Tepuihyla obscura
- Conservation status: Endangered (IUCN 3.1)

Scientific classification
- Kingdom: Animalia
- Phylum: Chordata
- Class: Amphibia
- Order: Anura
- Family: Hylidae
- Genus: Tepuihyla
- Species: T. obscura
- Binomial name: Tepuihyla obscura Kok, Ratz, Tegelaar, Aubret, and Means, 2015

= Tepuihyla obscura =

- Authority: Kok, Ratz, Tegelaar, Aubret, and Means, 2015
- Conservation status: EN

Species of frog

Tepuihyla obscura is a frog in the family Hylidae endemic to Bolivar State in Venezuela. Scientists have seen it near summits in the Chimantá Massif, between 1800 and 2600 meters above sea level.

The adult male frogs listed in the original publication measured 32.05 to 37.12 mm in snout-vent length and the adult female frog 26.44 to 33.67 mm.

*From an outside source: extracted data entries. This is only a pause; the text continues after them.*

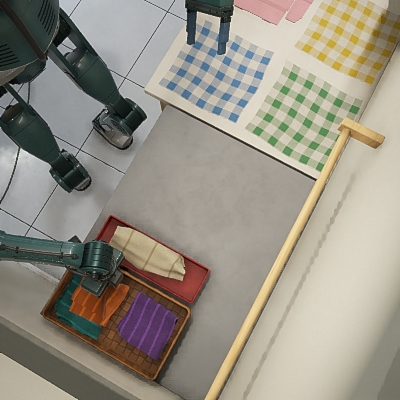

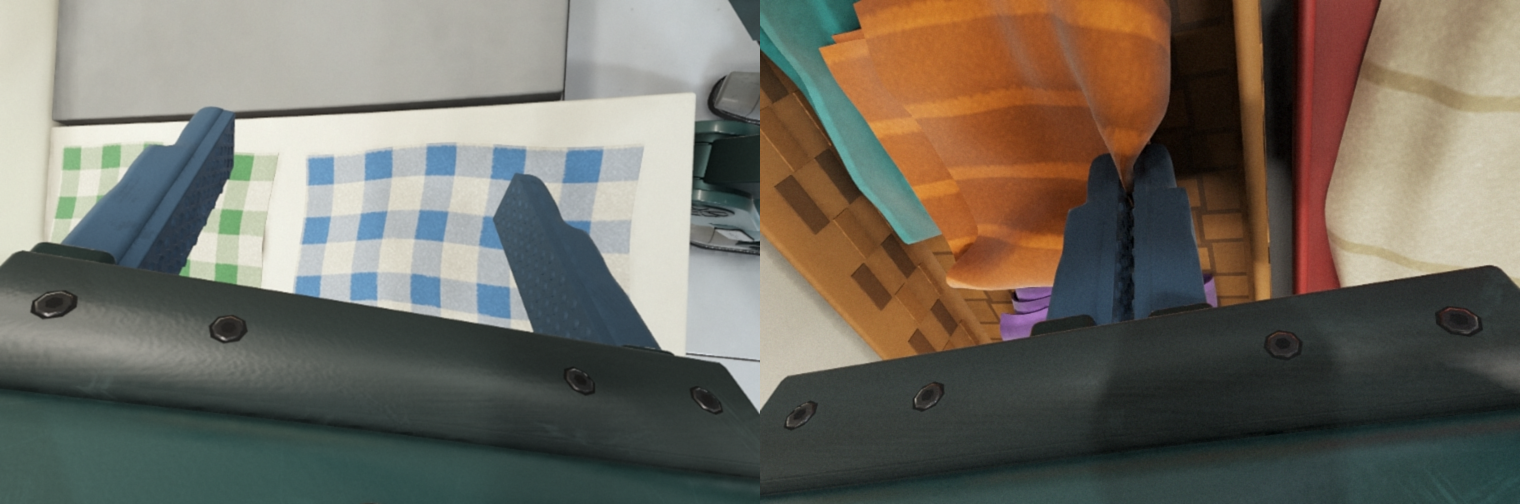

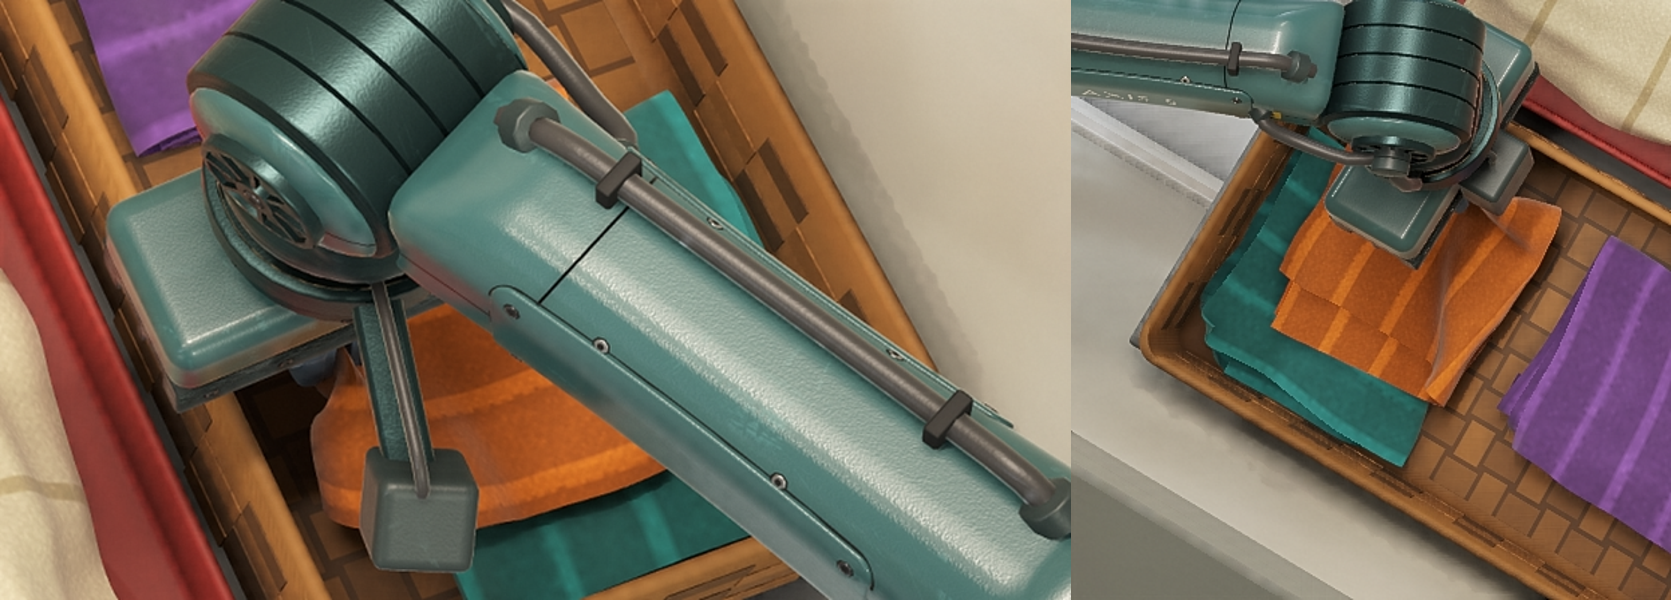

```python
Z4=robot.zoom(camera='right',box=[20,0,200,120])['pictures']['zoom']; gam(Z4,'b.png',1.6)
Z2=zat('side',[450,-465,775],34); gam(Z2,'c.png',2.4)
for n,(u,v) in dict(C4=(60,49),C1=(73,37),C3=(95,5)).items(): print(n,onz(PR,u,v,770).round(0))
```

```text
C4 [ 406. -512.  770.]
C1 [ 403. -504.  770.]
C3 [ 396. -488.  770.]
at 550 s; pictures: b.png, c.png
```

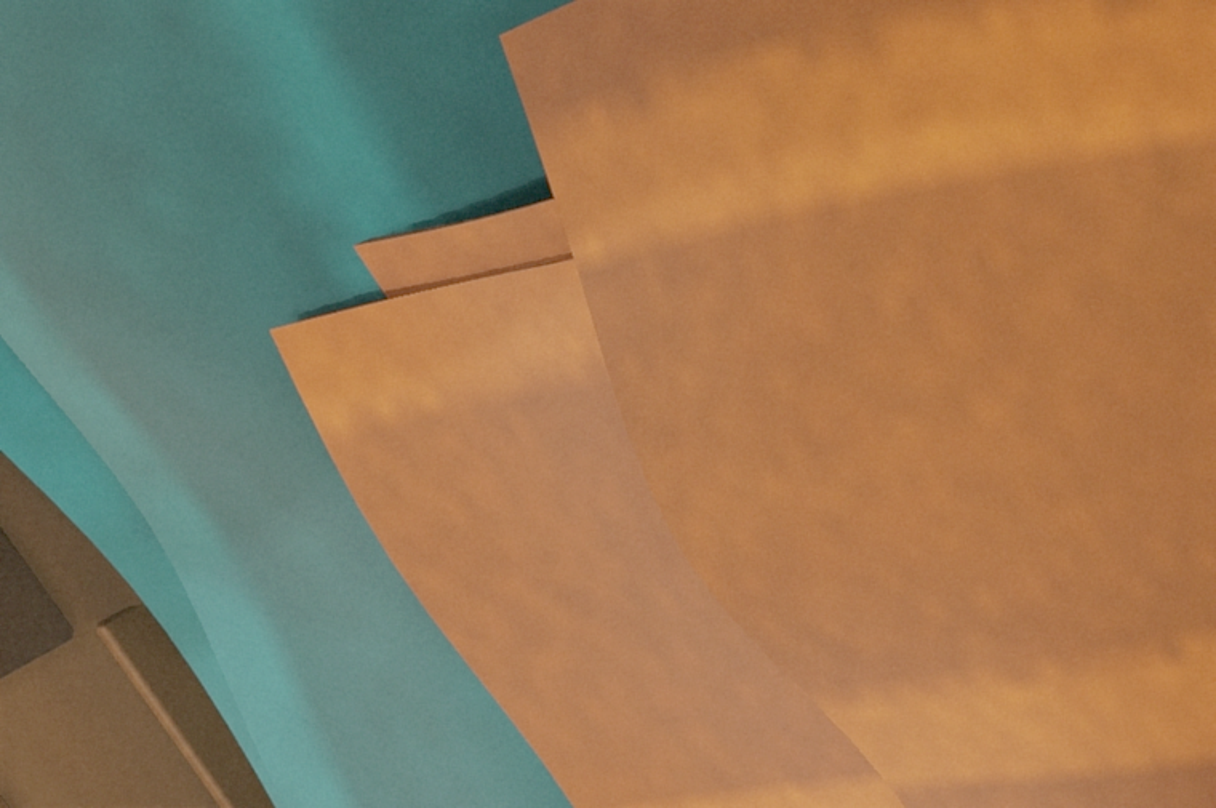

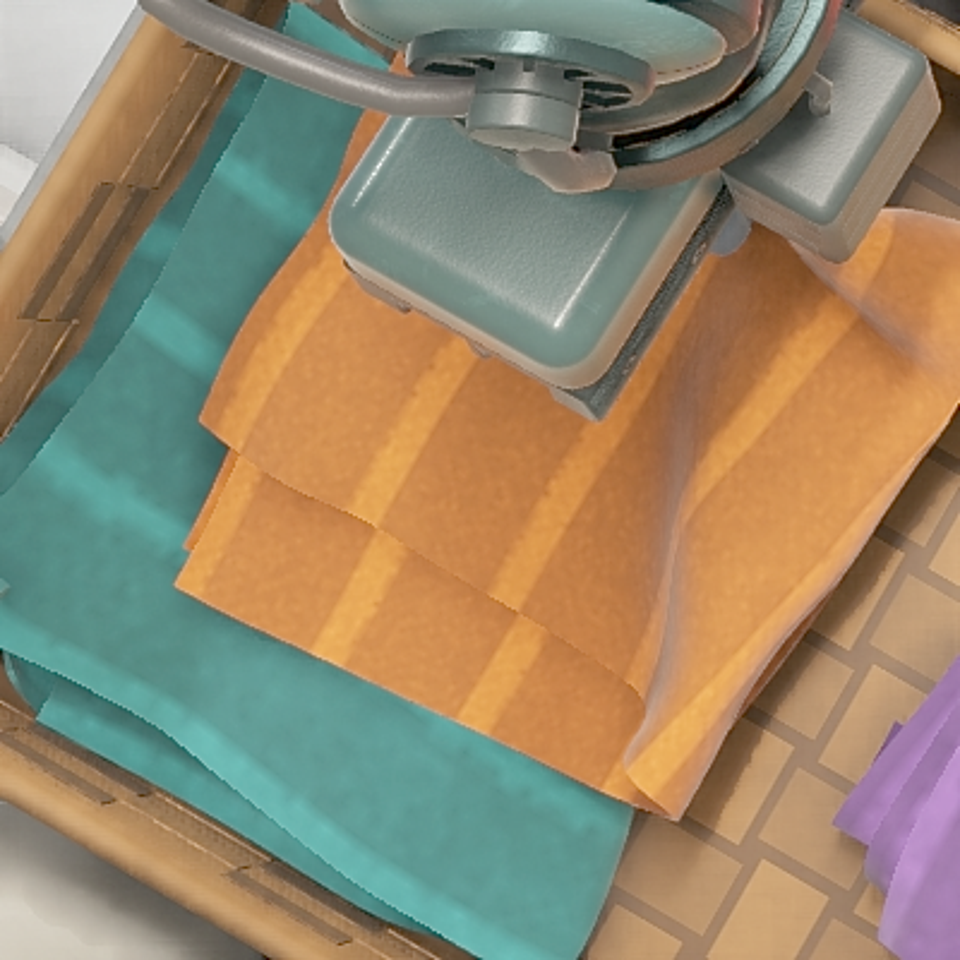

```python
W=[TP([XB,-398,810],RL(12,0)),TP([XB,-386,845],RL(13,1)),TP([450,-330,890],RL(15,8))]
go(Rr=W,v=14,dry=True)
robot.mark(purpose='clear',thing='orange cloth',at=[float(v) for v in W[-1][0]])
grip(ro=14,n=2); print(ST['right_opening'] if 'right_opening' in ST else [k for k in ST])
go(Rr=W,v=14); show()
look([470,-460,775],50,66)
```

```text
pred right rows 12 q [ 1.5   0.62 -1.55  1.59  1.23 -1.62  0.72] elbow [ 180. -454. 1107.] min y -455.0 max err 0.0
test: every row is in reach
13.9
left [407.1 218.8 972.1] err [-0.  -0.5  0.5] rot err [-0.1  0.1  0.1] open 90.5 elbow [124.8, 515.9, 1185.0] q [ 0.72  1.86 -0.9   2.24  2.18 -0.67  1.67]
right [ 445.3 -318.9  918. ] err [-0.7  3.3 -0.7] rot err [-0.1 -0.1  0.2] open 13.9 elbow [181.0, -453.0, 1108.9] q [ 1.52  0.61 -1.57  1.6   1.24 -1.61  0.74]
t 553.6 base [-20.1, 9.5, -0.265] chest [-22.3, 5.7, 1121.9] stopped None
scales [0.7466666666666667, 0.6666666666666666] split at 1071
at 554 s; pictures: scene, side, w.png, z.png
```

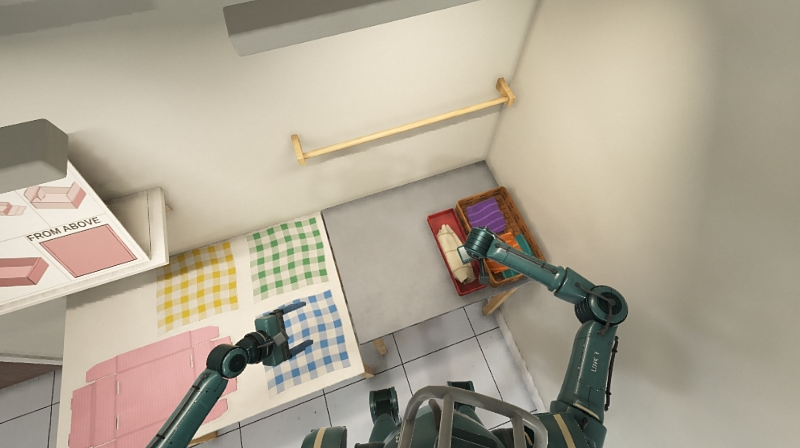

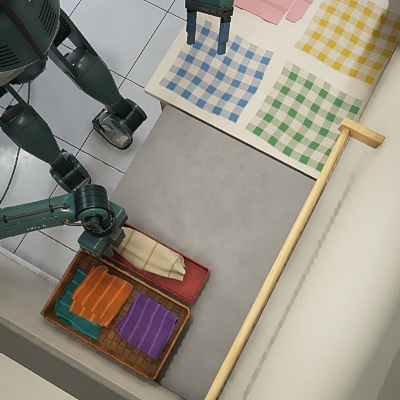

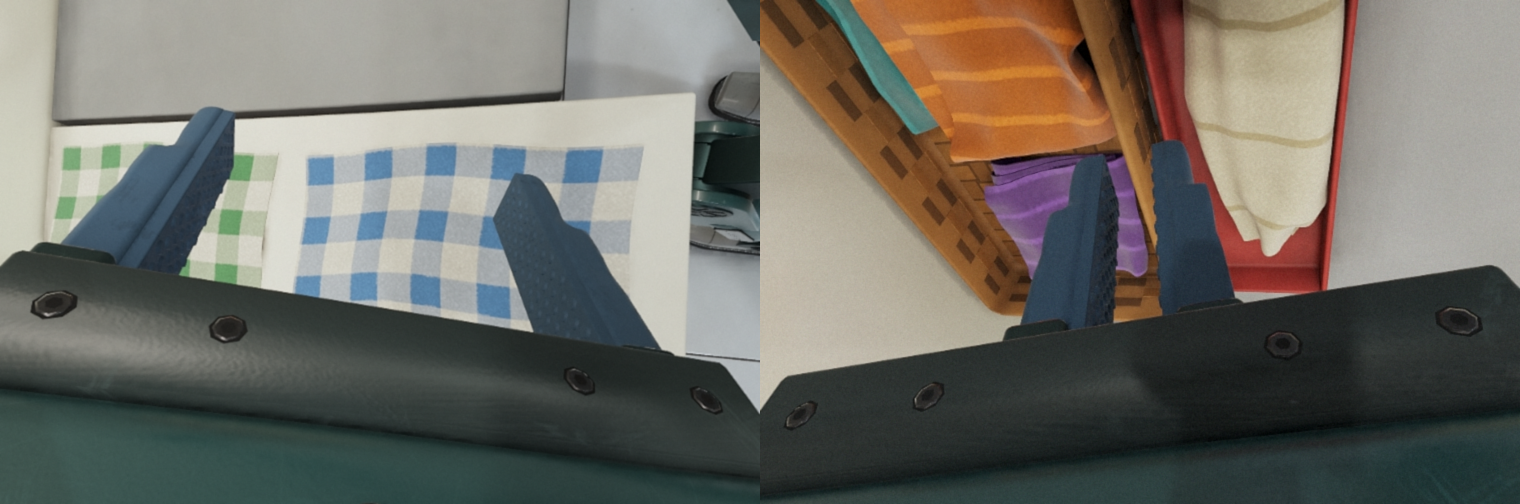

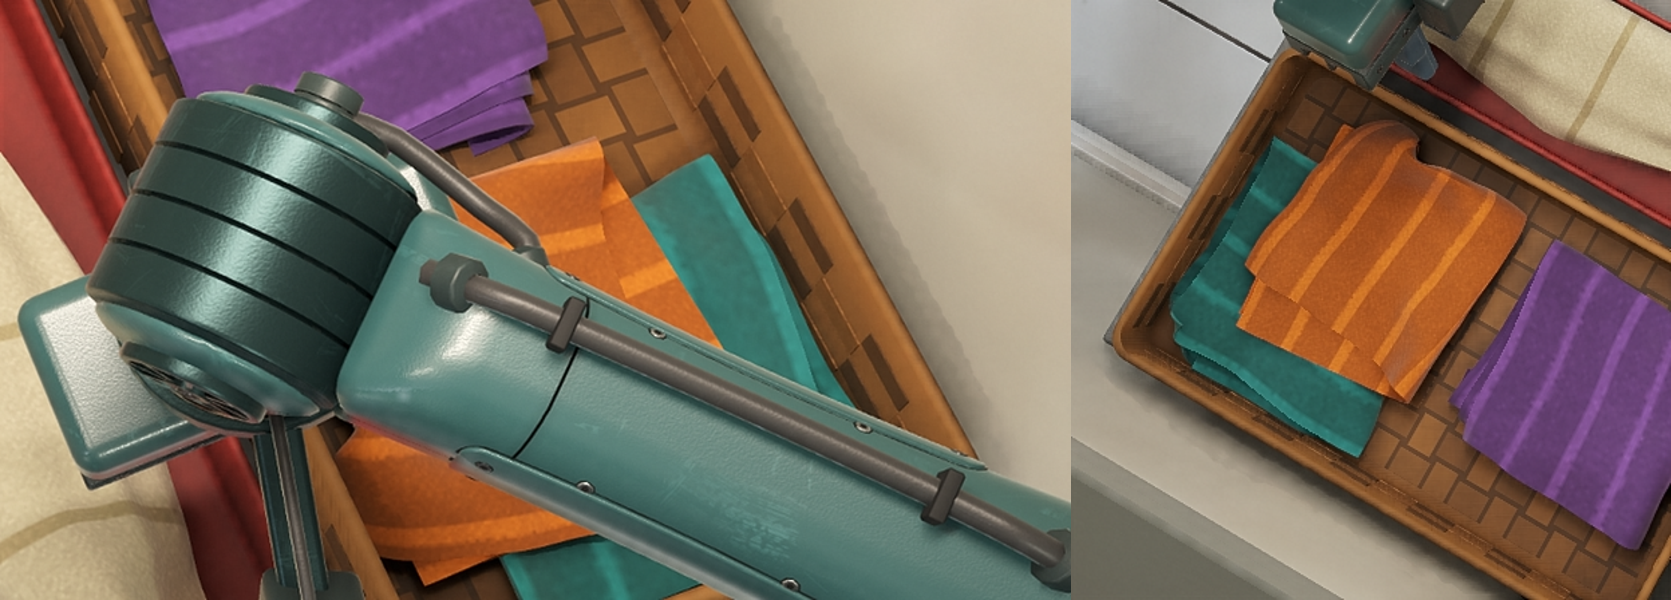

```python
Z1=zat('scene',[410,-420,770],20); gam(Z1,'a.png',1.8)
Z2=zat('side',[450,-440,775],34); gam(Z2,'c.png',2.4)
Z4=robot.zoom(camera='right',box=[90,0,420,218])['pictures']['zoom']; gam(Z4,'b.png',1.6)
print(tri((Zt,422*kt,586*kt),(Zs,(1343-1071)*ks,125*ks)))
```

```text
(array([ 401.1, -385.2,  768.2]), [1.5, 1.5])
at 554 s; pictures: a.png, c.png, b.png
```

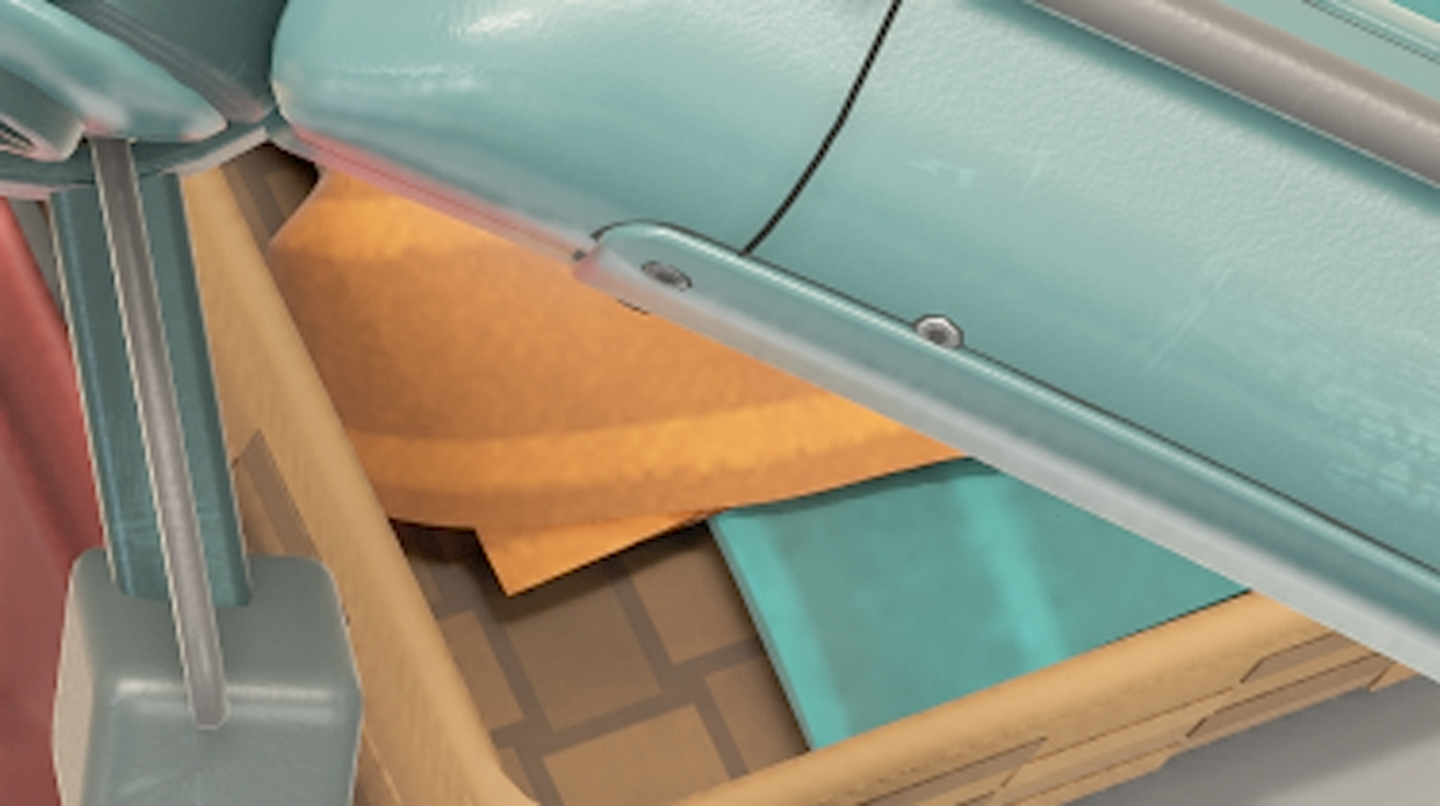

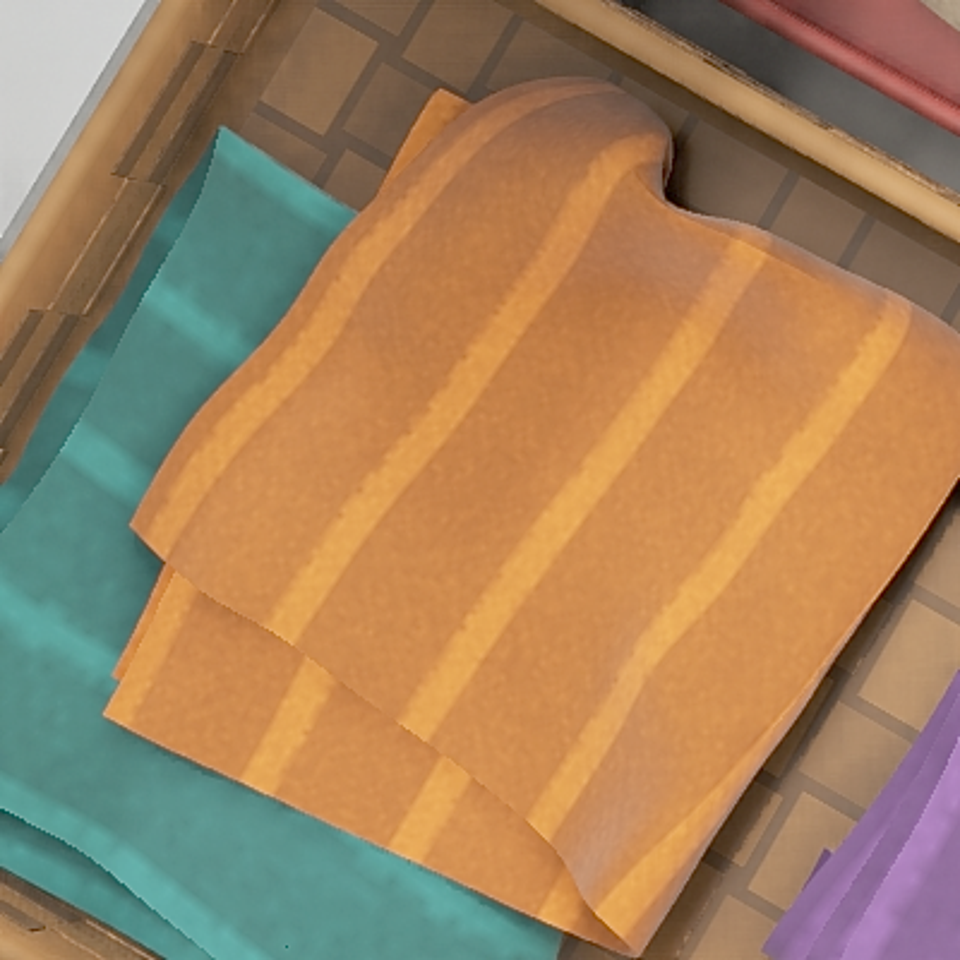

The skin on the frog's back is gray or gray-brown in color with darker marks. The female frog's skin is smooth.

The tadpoles swim in pools where the water is not deep, in puddles in rocks, or in peat bogs.

Scientists believe that this frog was produced by a recent example of non-adaptive radiation.